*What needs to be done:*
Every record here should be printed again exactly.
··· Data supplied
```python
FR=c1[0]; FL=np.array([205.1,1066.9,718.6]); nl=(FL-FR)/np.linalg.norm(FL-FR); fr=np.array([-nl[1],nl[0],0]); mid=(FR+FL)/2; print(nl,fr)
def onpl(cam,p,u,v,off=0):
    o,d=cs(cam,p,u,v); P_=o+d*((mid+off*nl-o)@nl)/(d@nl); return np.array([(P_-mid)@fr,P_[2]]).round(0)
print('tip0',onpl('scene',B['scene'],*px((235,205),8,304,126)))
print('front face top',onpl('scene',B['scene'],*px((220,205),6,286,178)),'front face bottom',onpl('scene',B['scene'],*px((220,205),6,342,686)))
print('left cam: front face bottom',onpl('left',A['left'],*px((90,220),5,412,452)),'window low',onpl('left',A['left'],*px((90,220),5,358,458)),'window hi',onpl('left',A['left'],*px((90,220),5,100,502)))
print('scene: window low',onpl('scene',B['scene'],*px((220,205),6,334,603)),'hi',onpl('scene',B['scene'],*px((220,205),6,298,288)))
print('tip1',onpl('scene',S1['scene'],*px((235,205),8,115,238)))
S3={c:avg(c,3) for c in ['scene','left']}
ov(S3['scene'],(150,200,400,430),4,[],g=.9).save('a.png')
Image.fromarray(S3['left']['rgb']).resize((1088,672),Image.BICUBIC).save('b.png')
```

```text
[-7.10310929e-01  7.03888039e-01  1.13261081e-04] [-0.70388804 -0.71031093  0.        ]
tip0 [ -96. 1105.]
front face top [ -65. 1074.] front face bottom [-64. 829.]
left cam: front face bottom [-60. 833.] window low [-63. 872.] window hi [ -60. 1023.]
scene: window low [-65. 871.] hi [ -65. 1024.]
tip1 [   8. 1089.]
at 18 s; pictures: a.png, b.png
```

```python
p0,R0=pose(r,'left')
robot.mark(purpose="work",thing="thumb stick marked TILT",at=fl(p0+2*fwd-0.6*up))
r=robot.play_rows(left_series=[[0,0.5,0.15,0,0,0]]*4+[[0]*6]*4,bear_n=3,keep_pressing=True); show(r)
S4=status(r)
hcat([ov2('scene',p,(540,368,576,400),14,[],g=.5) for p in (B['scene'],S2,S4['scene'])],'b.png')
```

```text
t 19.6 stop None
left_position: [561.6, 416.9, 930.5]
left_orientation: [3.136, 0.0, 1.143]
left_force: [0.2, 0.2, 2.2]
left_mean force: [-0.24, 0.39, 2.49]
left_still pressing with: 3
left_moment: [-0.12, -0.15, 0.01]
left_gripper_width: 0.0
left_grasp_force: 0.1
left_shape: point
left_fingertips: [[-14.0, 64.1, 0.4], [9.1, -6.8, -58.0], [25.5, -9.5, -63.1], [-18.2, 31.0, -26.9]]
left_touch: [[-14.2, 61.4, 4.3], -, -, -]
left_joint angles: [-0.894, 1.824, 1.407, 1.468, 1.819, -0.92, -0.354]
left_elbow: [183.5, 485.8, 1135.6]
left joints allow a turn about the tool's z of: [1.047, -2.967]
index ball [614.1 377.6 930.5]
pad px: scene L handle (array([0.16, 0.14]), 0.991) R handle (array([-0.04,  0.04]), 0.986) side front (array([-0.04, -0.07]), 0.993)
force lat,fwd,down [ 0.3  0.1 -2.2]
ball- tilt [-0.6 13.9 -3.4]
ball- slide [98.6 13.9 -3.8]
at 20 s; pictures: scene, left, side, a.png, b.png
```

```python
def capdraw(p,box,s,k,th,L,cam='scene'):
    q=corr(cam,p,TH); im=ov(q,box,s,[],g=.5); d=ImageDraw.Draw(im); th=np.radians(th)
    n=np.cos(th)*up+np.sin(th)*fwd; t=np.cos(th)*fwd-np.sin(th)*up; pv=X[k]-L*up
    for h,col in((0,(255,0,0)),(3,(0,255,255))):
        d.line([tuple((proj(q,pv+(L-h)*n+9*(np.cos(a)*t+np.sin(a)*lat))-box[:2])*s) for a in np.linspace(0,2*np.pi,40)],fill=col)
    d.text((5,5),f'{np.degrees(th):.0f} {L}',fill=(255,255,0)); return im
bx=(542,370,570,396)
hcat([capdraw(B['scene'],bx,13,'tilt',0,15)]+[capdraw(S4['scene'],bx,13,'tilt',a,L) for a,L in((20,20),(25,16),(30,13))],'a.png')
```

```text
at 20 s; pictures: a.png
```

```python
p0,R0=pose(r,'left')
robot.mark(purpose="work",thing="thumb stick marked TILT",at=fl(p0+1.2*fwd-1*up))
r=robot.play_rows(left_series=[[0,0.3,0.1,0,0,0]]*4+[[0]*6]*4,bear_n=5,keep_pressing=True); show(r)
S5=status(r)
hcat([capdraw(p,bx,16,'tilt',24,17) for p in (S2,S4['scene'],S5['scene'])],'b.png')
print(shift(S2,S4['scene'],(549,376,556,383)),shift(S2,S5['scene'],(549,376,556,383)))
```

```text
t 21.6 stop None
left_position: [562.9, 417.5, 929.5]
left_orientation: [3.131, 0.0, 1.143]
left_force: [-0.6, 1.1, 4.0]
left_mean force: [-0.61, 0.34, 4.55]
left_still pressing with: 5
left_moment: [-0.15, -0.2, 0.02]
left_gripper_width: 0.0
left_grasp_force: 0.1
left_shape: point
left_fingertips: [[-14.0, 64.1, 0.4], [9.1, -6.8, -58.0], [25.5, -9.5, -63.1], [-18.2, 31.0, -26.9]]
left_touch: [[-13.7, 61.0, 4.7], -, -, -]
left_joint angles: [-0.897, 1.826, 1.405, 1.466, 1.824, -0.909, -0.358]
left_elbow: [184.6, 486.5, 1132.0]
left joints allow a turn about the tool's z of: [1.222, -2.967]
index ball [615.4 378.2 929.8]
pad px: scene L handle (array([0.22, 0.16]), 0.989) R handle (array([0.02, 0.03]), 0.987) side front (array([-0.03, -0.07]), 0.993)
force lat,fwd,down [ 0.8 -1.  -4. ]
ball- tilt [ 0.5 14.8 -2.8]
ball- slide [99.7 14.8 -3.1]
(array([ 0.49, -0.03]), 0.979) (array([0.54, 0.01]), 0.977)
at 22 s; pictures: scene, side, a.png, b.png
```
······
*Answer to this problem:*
```python
FR=c1[0]; FL=np.array([205.1,1066.9,718.6]); nl=(FL-FR)/np.linalg.norm(FL-FR); fr=np.array([-nl[1],nl[0],0]); mid=(FR+FL)/2; print(nl,fr)
def onpl(cam,p,u,v,off=0):
    o,d=cs(cam,p,u,v); P_=o+d*((mid+off*nl-o)@nl)/(d@nl); return np.array([(P_-mid)@fr,P_[2]]).round(0)
print('tip0',onpl('scene',B['scene'],*px((235,205),8,304,126)))
print('front face top',onpl('scene',B['scene'],*px((220,205),6,286,178)),'front face bottom',onpl('scene',B['scene'],*px((220,205),6,342,686)))
print('left cam: front face bottom',onpl('left',A['left'],*px((90,220),5,412,452)),'window low',onpl('left',A['left'],*px((90,220),5,358,458)),'window hi',onpl('left',A['left'],*px((90,220),5,100,502)))
print('scene: window low',onpl('scene',B['scene'],*px((220,205),6,334,603)),'hi',onpl('scene',B['scene'],*px((220,205),6,298,288)))
print('tip1',onpl('scene',S1['scene'],*px((235,205),8,115,238)))
S3={c:avg(c,3) for c in ['scene','left']}
ov(S3['scene'],(150,200,400,430),4,[],g=.9).save('a.png')
Image.fromarray(S3['left']['rgb']).resize((1088,672),Image.BICUBIC).save('b.png')
```

```text
[-7.10310929e-01  7.03888039e-01  1.13261081e-04] [-0.70388804 -0.71031093  0.        ]
tip0 [ -96. 1105.]
front face top [ -65. 1074.] front face bottom [-64. 829.]
left cam: front face bottom [-60. 833.] window low [-63. 872.] window hi [ -60. 1023.]
scene: window low [-65. 871.] hi [ -65. 1024.]
tip1 [   8. 1089.]
at 18 s; pictures: a.png, b.png
```

```python
p0,R0=pose(r,'left')
robot.mark(purpose="work",thing="thumb stick marked TILT",at=fl(p0+2*fwd-0.6*up))
r=robot.play_rows(left_series=[[0,0.5,0.15,0,0,0]]*4+[[0]*6]*4,bear_n=3,keep_pressing=True); show(r)
S4=status(r)
hcat([ov2('scene',p,(540,368,576,400),14,[],g=.5) for p in (B['scene'],S2,S4['scene'])],'b.png')
```

```text
t 19.6 stop None
left_position: [561.6, 416.9, 930.5]
left_orientation: [3.136, 0.0, 1.143]
left_force: [0.2, 0.2, 2.2]
left_mean force: [-0.24, 0.39, 2.49]
left_still pressing with: 3
left_moment: [-0.12, -0.15, 0.01]
left_gripper_width: 0.0
left_grasp_force: 0.1
left_shape: point
left_fingertips: [[-14.0, 64.1, 0.4], [9.1, -6.8, -58.0], [25.5, -9.5, -63.1], [-18.2, 31.0, -26.9]]
left_touch: [[-14.2, 61.4, 4.3], -, -, -]
left_joint angles: [-0.894, 1.824, 1.407, 1.468, 1.819, -0.92, -0.354]
left_elbow: [183.5, 485.8, 1135.6]
left joints allow a turn about the tool's z of: [1.047, -2.967]
index ball [614.1 377.6 930.5]
pad px: scene L handle (array([0.16, 0.14]), 0.991) R handle (array([-0.04,  0.04]), 0.986) side front (array([-0.04, -0.07]), 0.993)
force lat,fwd,down [ 0.3  0.1 -2.2]
ball- tilt [-0.6 13.9 -3.4]
ball- slide [98.6 13.9 -3.8]
at 20 s; pictures: scene, left, side, a.png, b.png
```

```python
def capdraw(p,box,s,k,th,L,cam='scene'):
    q=corr(cam,p,TH); im=ov(q,box,s,[],g=.5); d=ImageDraw.Draw(im); th=np.radians(th)
    n=np.cos(th)*up+np.sin(th)*fwd; t=np.cos(th)*fwd-np.sin(th)*up; pv=X[k]-L*up
    for h,col in((0,(255,0,0)),(3,(0,255,255))):
        d.line([tuple((proj(q,pv+(L-h)*n+9*(np.cos(a)*t+np.sin(a)*lat))-box[:2])*s) for a in np.linspace(0,2*np.pi,40)],fill=col)
    d.text((5,5),f'{np.degrees(th):.0f} {L}',fill=(255,255,0)); return im
bx=(542,370,570,396)
hcat([capdraw(B['scene'],bx,13,'tilt',0,15)]+[capdraw(S4['scene'],bx,13,'tilt',a,L) for a,L in((20,20),(25,16),(30,13))],'a.png')
```

```text
at 20 s; pictures: a.png
```

```python
p0,R0=pose(r,'left')
robot.mark(purpose="work",thing="thumb stick marked TILT",at=fl(p0+1.2*fwd-1*up))
r=robot.play_rows(left_series=[[0,0.3,0.1,0,0,0]]*4+[[0]*6]*4,bear_n=5,keep_pressing=True); show(r)
S5=status(r)
hcat([capdraw(p,bx,16,'tilt',24,17) for p in (S2,S4['scene'],S5['scene'])],'b.png')
print(shift(S2,S4['scene'],(549,376,556,383)),shift(S2,S5['scene'],(549,376,556,383)))
```

```text
t 21.6 stop None
left_position: [562.9, 417.5, 929.5]
left_orientation: [3.131, 0.0, 1.143]
left_force: [-0.6, 1.1, 4.0]
left_mean force: [-0.61, 0.34, 4.55]
left_still pressing with: 5
left_moment: [-0.15, -0.2, 0.02]
left_gripper_width: 0.0
left_grasp_force: 0.1
left_shape: point
left_fingertips: [[-14.0, 64.1, 0.4], [9.1, -6.8, -58.0], [25.5, -9.5, -63.1], [-18.2, 31.0, -26.9]]
left_touch: [[-13.7, 61.0, 4.7], -, -, -]
left_joint angles: [-0.897, 1.826, 1.405, 1.466, 1.824, -0.909, -0.358]
left_elbow: [184.6, 486.5, 1132.0]
left joints allow a turn about the tool's z of: [1.222, -2.967]
index ball [615.4 378.2 929.8]
pad px: scene L handle (array([0.22, 0.16]), 0.989) R handle (array([0.02, 0.03]), 0.987) side front (array([-0.03, -0.07]), 0.993)
force lat,fwd,down [ 0.8 -1.  -4. ]
ball- tilt [ 0.5 14.8 -2.8]
ball- slide [99.7 14.8 -3.1]
(array([ 0.49, -0.03]), 0.979) (array([0.54, 0.01]), 0.977)
at 22 s; pictures: scene, side, a.png, b.png
```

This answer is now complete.